In einem Interview des Deutschlandfunks am 21. Juni erklärte Genscher unter Berufung auf die Reden des Bundespräsidenten zum 8. Mai und auf dem Evangelischen Kirchentag: „Was der Bundespräsident über die Standortbestimmung der Bundesrepublik Deutschland gesagt hat ... das ist etwas, was eine Richtungsbestimmung auch für unsere Außenpolitik ist.“ Dazu erklärte Theo Waigel, Vorsitzender der CSU-Landesgruppe im Bundestag: „Hier darf es keine Unklarheiten geben, nach dem Grundgesetz bestimmt der Kanzler die Richtlinie der Politik.“

Waigel bediente sich der Genscherschen Äußerung, um diesem vorzuwerfen, er lasse sich vom Bundespräsidenten die Richtlinien seiner Politik vorschreiben. Das hätte mit Recht öffentlicher Anprangerung bedurft, aber sie ist nicht gerechtfertigt. Für Waigel bedeutet Richtung, wovon Genscher gesprochen hat, und Richtlinie, wie es im Grundgesetz heißt, das gleiche. Aber die beiden Begriffe sind nicht auswechselbar. Der Wind kommt aus einer Richtung, der Kurs eines Schiffes geht in eine bestimmte Richtung. Dieses Wort kann nicht durch Richtlinie ersetzt werden. Richtlinie ist nach Dudens Großem Wörterbuch: Anweisung für jemandes Verhalten in einem bestimmten Einzelfall, in einer Situation, bei einer Tätigkeit. Man kann statt dessen nicht Richtung sagen.

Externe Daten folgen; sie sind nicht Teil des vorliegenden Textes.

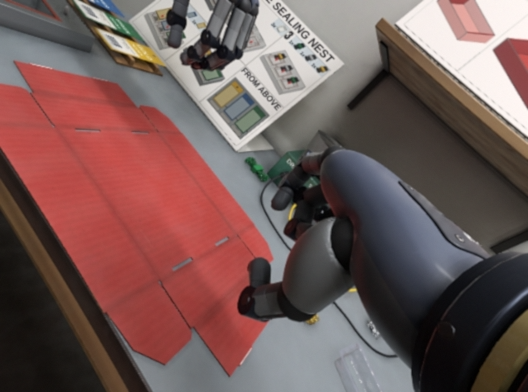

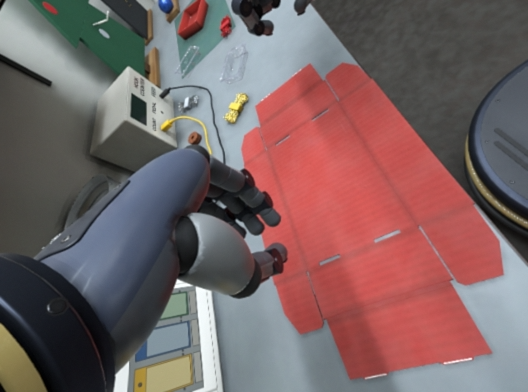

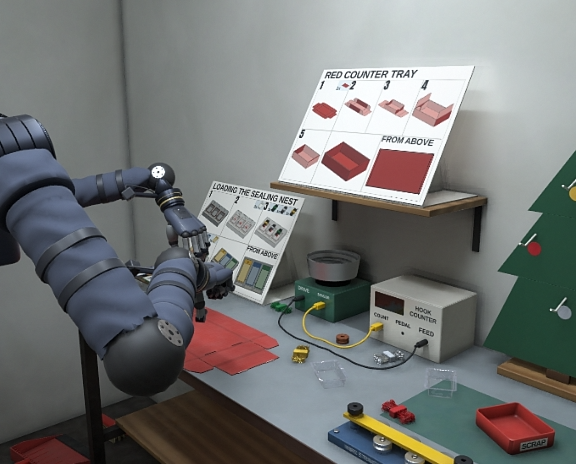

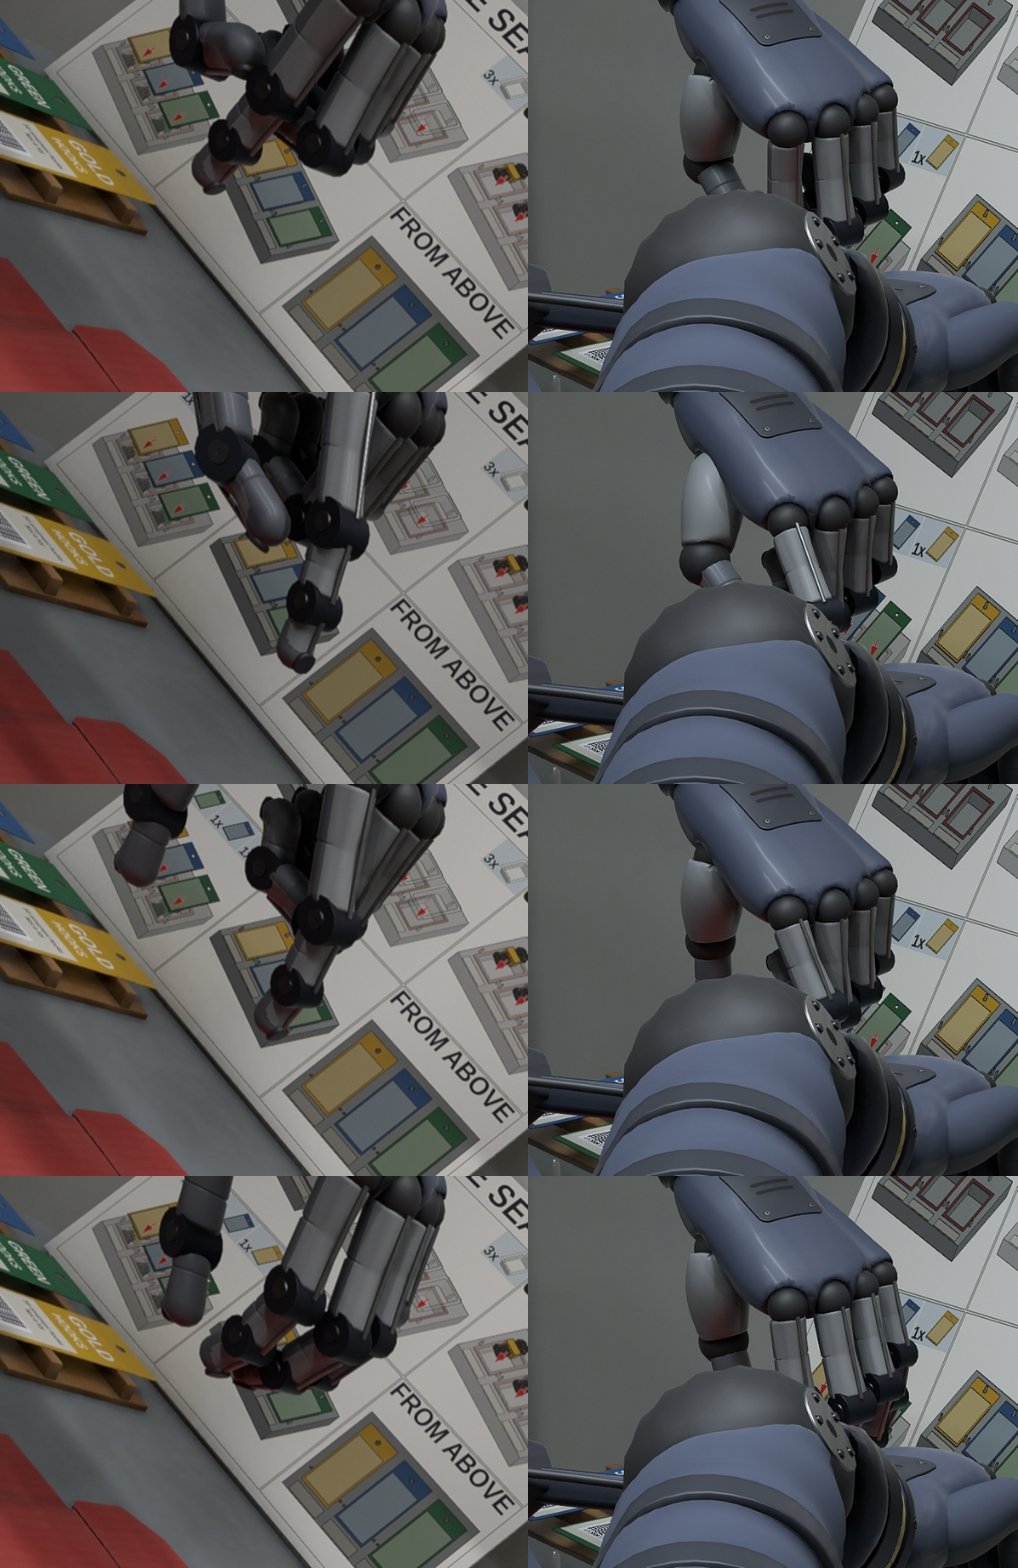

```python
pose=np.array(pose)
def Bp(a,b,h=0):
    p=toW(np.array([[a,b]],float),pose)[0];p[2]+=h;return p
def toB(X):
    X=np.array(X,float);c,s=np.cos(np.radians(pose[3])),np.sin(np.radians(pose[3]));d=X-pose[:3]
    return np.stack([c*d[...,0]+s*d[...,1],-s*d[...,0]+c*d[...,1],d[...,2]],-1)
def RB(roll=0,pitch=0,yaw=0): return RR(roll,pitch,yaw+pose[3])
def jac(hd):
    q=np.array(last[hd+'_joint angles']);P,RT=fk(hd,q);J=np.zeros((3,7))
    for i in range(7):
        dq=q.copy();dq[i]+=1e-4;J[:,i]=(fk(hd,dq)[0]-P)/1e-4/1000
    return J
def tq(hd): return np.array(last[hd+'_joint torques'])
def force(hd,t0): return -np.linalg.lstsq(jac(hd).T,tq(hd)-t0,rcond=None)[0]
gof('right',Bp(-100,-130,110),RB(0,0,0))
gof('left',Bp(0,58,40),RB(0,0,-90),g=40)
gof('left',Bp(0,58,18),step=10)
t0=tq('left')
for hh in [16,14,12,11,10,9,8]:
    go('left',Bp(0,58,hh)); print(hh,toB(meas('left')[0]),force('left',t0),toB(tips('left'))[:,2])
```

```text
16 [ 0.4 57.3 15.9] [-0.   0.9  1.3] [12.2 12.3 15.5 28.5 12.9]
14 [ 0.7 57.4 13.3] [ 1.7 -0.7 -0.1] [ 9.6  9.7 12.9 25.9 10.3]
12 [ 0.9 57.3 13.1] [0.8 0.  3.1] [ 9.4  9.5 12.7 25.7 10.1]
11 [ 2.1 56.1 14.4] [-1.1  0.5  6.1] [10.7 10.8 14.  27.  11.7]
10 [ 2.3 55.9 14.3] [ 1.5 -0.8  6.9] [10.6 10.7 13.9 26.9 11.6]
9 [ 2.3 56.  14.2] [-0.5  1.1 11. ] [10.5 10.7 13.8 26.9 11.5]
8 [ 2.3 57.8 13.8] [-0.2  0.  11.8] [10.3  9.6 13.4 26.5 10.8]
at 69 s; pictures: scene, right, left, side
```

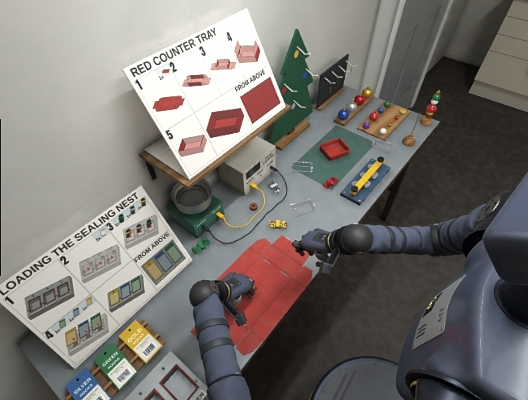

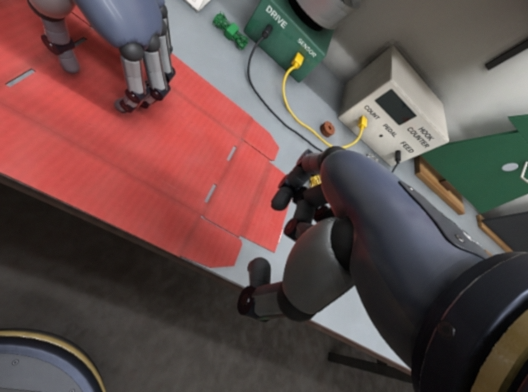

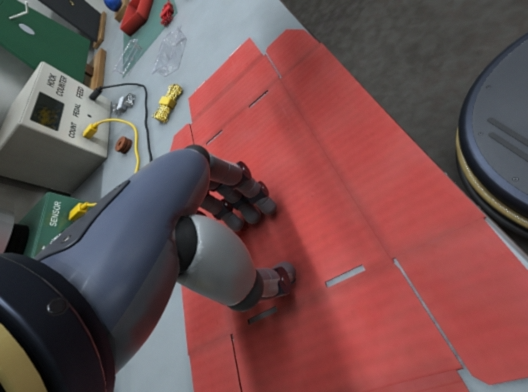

Weiß Waigel auch nicht, daß „bestimmen“ zweierlei bedeutet, nämlich einmal „anweisen“ und zum anderen „feststellen“, auch im Sinne von definieren, erkennen und beschreiben? Man kann dem Kompaß die jeweilige Richtung entnehmen. In der Navigation läßt sich anhand eines Sextanten und durch Loten der jeweilige Standort eines Schiffes – bestimmen, nämlich erkennen. Im Sinne: Die Richtung der Außenpolitik festzustellen, nicht etwa sie anzuweisen, hat Genscher von Weizsäckers Reden gesprochen. Dieses Recht der Feststellung hat unbestritten der Bundespräsident, und ebenso hat der Außenminister das Recht, sich auf dessen Reden zu berufen.

Diese Unterscheidung zwischen „Richtung“ und „Richtlinie“ und der beiden Bedeutungen von „bestimmen“ ist keine Wortklauberei, kein Advokatentrick, sondern geläufiger Sprachgebrauch. Also ist der Vorwurf Waigels wegen Wortverwechslung hinfällig. Auch die Folgerung des CSU-Politikers ist es. Waigel knüpfte an seinen Vorwurf den Vorschlag, daß sich die drei Parteiführer künftig intensiver und häufiger mit der Außenpolitik befassen sollten. Die Richtlinienkompetenz aber ist das verfassungsmäßige Recht einer einzelnen, einzigen Person: des Bundeskanzlers – nicht etwa eines Kollegiums, weder der Minister, geschweige denn der Parteiführer.